2. An impact dot print head according to claim 1, wherein the fitting structure comprises an annular member and the ring-shaped portion located on an inner periphery side of the armature spacer, the annular member being integral with the cylindrical portion located on an inner periphery side of the yoke on the side opposed to the armature spacer and having a diameter different from that of the inner periphery-side cylindrical portion depending on the inner periphery-side ring-shaped portion.

3. An impact dot print head according to claim 2, wherein the annular member has an outside diameter and an inside diameter both different from at least one of an outside diameter and an inside diameter of the inner periphery-side cylindrical portion, and a stepped portion is formed on the inner periphery-side cylindrical portion on the side opposed to the armature spacer.

4. An impact dot print head according to claim 3, wherein the diameter of the annular member on the side where the annular member is fitted with the inner periphery-side ring-shaped portion is set so as to form a gap of not larger than 50 μm between it and the diameter of the inner periphery-side ring-shaped portion.

5. An impact dot print head according to claim 2, wherein the annular member has a fitting face for fitting with the inner periphery-side ring-shaped portion, the fitting face having a slant face which is inclined relative to the fitting direction.

6. A printer comprising:

an impact dot print head including:

printing wires provided so as to move with pivotal motions of the armatures;

a fitting structure for fitting the cylindrical portion located on an inner periphery side of the yoke and the ring-shaped portion located on an inner periphery side of the armature spacer with each other;

a head drive mechanism for reciprocating the impact dot print head in a horizontal scanning direction;

a printing control means which in accordance with printing data causes the impact dot print head to be reciprocated by the head drive mechanism and which causes the armatures in the impact dot print head to pivot selectively; and

a recording medium conveying mechanism which brings a recording medium into opposition to the impact dot print head in the reciprocative range of the impact dot print head and which conveys the recording medium in a vertical scanning direction orthogonal to the horizontal scanning direction in accordance with a printing control made by the printing control means.

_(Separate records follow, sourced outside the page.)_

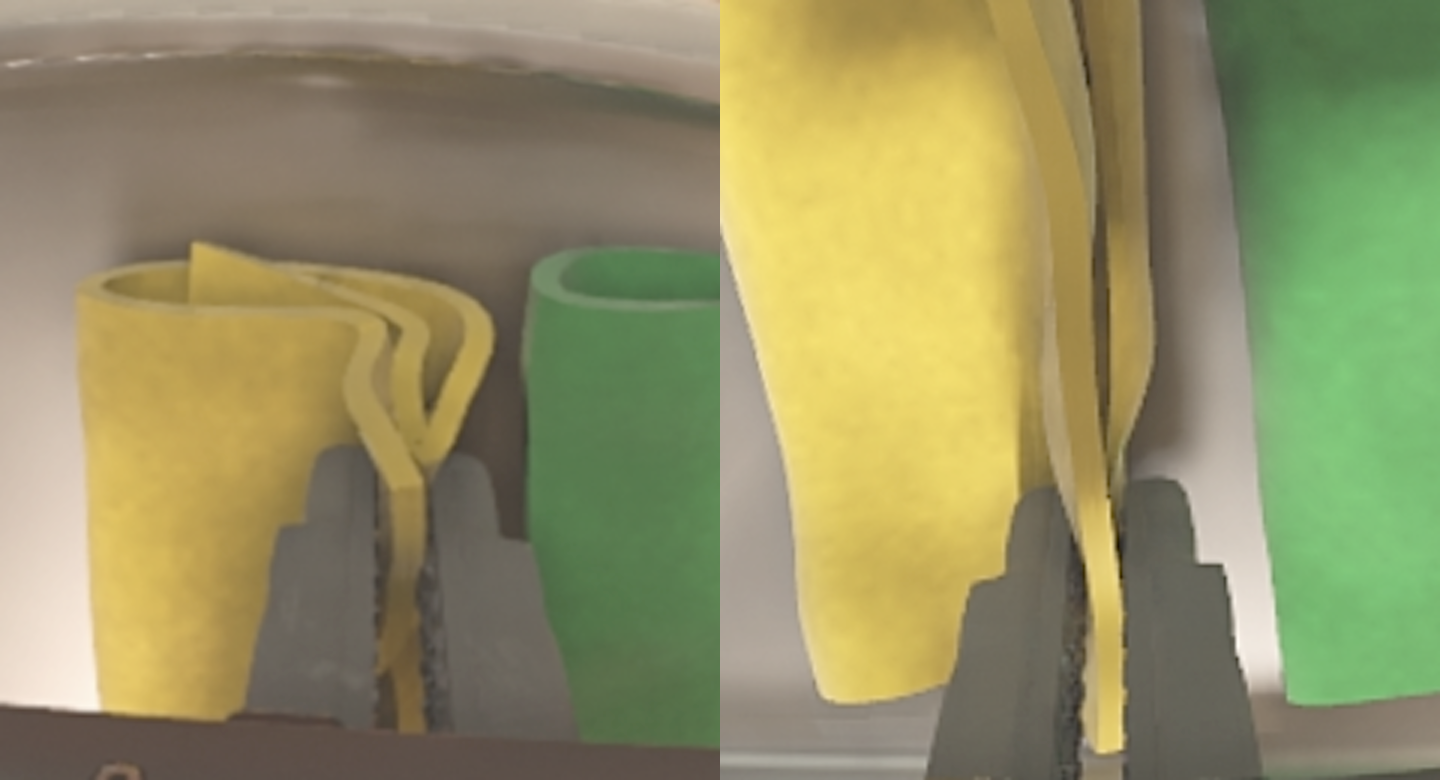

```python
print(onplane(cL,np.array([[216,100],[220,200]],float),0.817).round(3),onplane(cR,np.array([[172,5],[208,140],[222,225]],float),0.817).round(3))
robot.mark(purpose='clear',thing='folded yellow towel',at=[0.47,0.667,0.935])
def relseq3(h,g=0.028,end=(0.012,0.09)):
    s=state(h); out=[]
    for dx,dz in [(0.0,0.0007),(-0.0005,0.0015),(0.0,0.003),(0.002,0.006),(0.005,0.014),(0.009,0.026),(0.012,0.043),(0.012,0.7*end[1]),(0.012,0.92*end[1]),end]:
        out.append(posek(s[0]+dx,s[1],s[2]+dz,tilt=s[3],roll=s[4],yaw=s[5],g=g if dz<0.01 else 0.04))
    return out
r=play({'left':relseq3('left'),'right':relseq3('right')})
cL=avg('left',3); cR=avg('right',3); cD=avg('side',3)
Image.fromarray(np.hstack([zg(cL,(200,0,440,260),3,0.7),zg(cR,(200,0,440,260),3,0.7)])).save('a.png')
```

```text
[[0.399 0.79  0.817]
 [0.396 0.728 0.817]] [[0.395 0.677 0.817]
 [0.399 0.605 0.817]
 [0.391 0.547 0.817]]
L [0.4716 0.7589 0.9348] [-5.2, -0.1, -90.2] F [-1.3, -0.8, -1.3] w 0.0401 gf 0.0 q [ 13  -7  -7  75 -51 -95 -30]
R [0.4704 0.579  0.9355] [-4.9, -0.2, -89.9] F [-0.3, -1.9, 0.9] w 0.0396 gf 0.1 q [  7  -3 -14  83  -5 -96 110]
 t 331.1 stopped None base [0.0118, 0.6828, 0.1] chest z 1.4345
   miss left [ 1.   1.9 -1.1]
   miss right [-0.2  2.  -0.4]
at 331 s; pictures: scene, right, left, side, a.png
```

7. A printer according to claim 6, wherein the fitting structure in the impact dot print head comprises an annular member and the ring-shaped portion located on an inner periphery side of the armature spacer, the annular member being integral with the cylindrical portion located on an inner periphery side of the yoke on the side opposed to the armature spacer and having a diameter different from that of the inner periphery-side cylindrical portion depending on the inner periphery-side ring-shaped portion.

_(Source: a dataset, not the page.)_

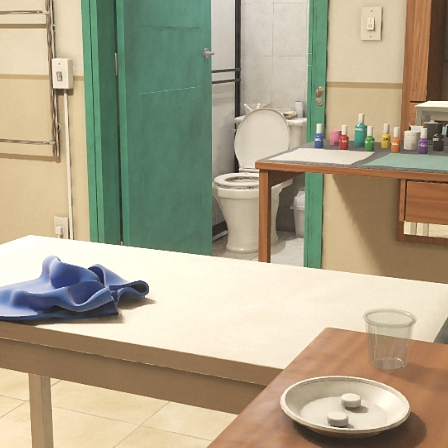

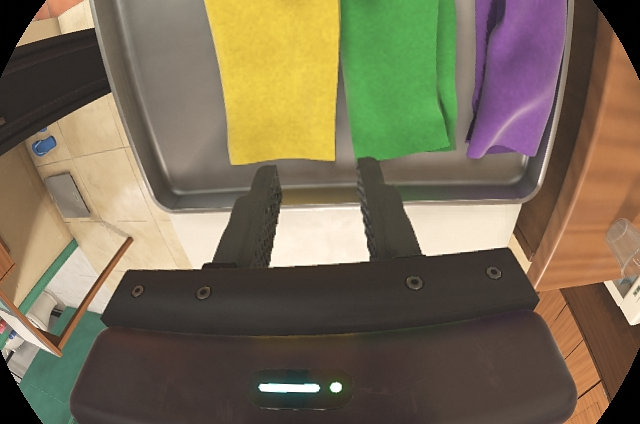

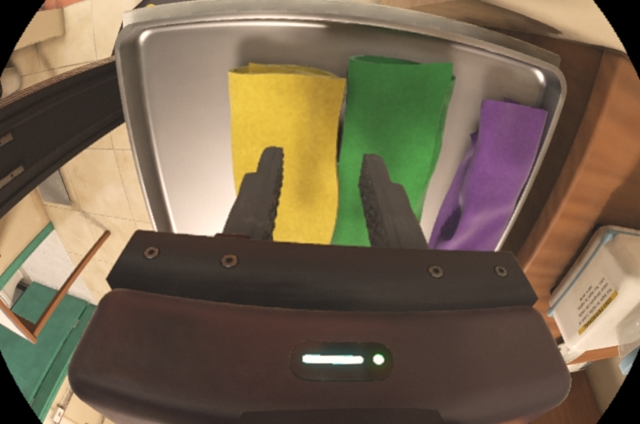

8. A printer according to claim 8, wherein the annular member has an outside diameter and an inside diameter both different from at least one of an outside diameter and an inside diameter of the inner periphery-side cylindrical portion, and a stepped portion is formed on the inner periphery-side cylindrical portion on the side opposed to the armature spacer.

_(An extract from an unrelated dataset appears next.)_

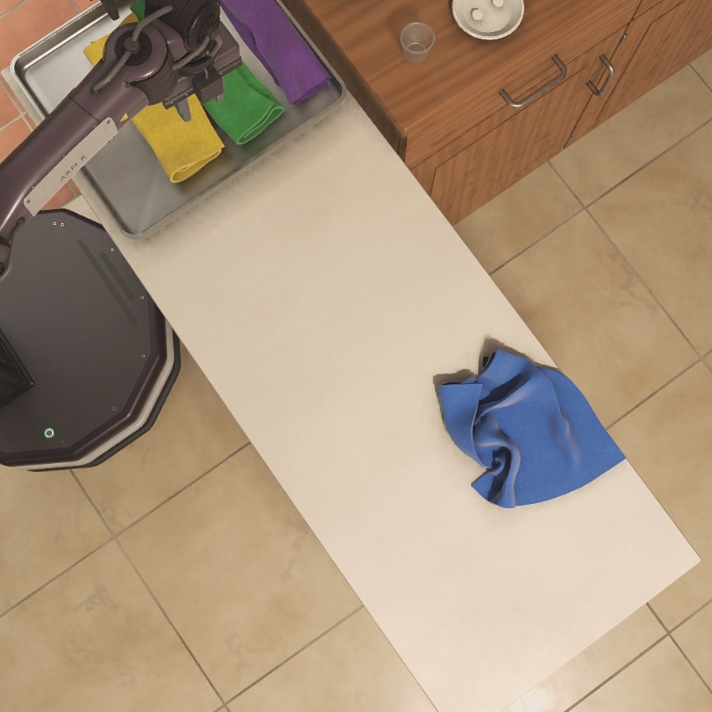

9. A printer according to claim 8, wherein the diameter of the annular member on the side where the annular member is fitted with the inner periphery-side ring-shaped portion is set so as to form a gap of not larger than 50 μm between it and the diameter of the inner periphery-side ring-shaped portion.

10. A printer according to claim 7, wherein the annular member has a fitting face for fitting with the inner periphery-side ring-shaped portion, the fitting face having a slant face which is inclined relative to the fitting direction.